Lylah goes worldwide
Posted By Carlo on July 9, 2010
My daughter, Lylah Rose Sandstrom Wolff, has her first global photo credit. It’s a picture of me that she took in New Orleans in January, in color. Slacker genius that she is, Lylah decolorized it, giving it a gritty, black-and-white treatment. It’s not permanent—I believe in updating, at least seasonally—but it’s cool. It’s on page 8 of the July/August issue of Jazz Times, a monthly magazine to which I contribute. It accompanies a brief bio I wrote for the issue, where I have the lead review, of a Chick Corea reissue of solo piano music that he recorded for ECM in the ‘70s and ‘80s.

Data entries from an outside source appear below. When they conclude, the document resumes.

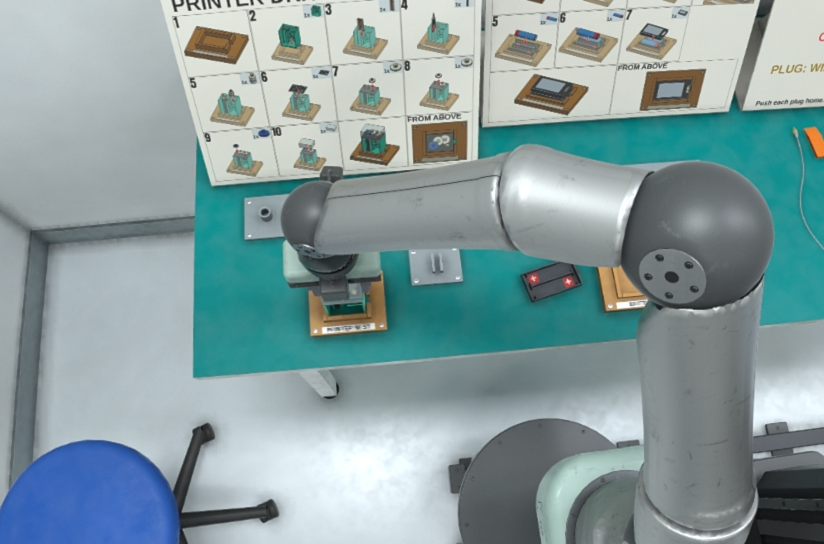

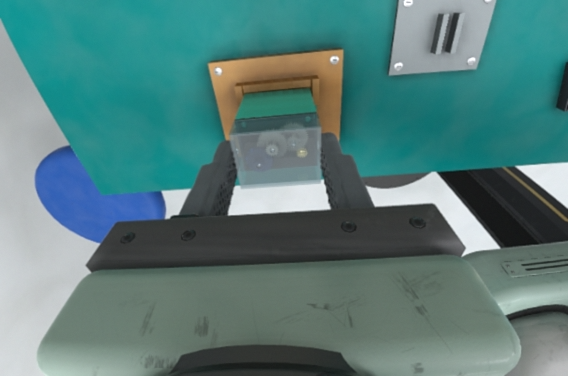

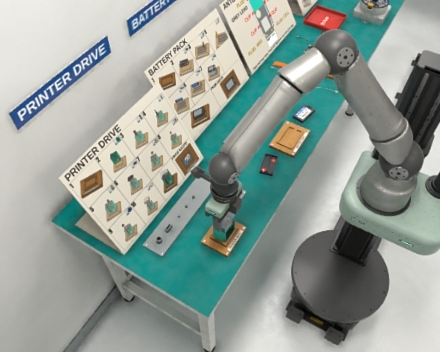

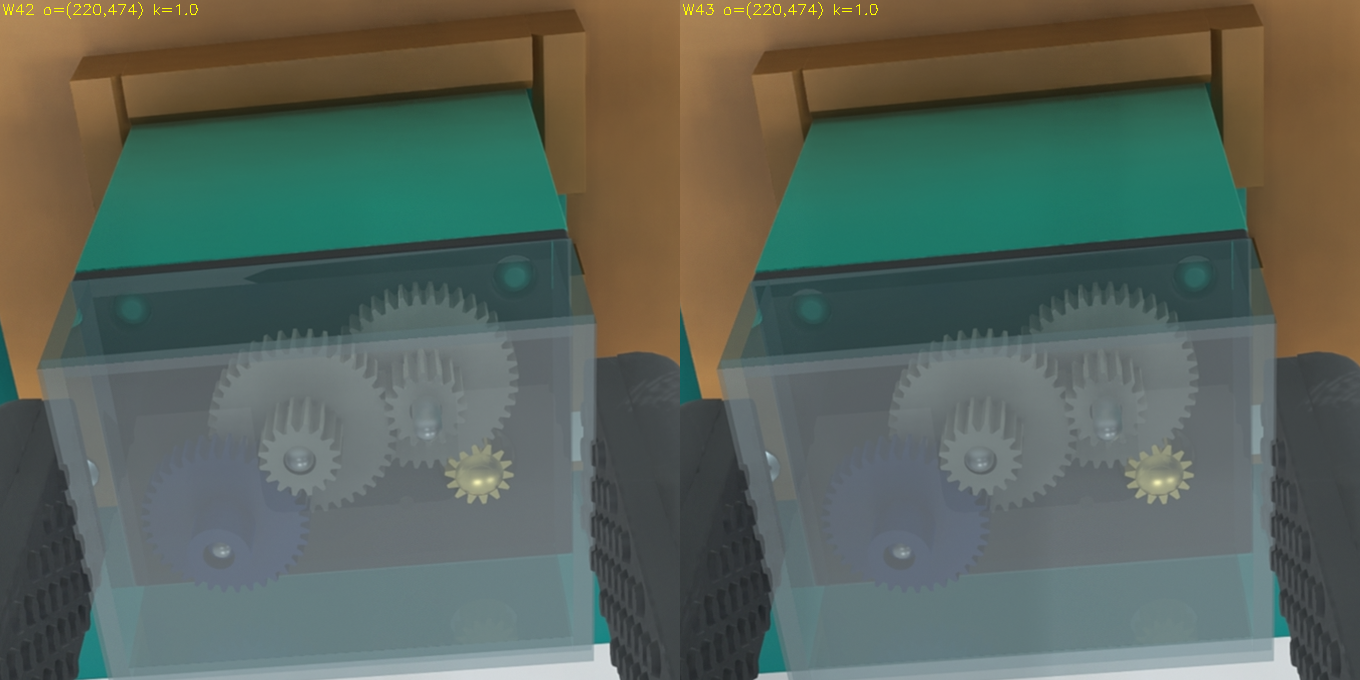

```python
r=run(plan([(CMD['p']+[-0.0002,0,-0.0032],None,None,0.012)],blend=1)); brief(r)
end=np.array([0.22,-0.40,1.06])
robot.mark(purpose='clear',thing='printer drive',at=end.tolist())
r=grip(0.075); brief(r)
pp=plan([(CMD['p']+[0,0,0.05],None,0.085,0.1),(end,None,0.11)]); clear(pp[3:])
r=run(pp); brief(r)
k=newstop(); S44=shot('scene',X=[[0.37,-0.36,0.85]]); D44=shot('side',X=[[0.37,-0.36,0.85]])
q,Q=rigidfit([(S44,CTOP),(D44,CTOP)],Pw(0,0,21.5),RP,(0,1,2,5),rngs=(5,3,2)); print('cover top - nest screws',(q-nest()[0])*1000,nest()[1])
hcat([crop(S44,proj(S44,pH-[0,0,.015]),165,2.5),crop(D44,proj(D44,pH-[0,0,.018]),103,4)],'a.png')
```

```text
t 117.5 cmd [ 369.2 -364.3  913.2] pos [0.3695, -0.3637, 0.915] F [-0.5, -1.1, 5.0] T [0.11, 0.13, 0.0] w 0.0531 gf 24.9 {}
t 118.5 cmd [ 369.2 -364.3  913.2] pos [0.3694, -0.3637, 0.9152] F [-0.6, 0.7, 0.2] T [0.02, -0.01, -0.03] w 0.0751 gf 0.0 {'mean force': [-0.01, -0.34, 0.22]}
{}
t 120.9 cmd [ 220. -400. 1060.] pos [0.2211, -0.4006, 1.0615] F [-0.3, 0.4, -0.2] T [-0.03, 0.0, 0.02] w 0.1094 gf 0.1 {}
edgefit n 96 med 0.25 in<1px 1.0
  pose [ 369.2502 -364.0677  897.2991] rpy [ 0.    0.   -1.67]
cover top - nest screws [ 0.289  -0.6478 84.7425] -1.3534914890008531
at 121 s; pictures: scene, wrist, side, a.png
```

What’s great about her first world credit as Lylah Rose Wolff is she hit it age 15. I didn’t go global until the ‘80s, when I was in my late 30s and writing for Goldmine, a record collectors’ magazine. My wife, the amazing multimedia artist Karen Sandstrom, hit the world in 1995 with a preview of the art that would go into the Rock and Roll Hall of Fame and Museum in Cleveland. That ran in Art and Antiques.
Lylah’s way ahead of the curve. A whiz at Photoshop, she’s wired for contemporary media. She has a Nikon, she’s beginning to turn her bedroom into a studio, and she’s creative and ready to learn. All she has to do is keep on keeping on with her camera, get over any squeamishness that stands in the way of getting a powerful picture (much is distasteful to my very girly girl) and press her case. It’s a powerful one.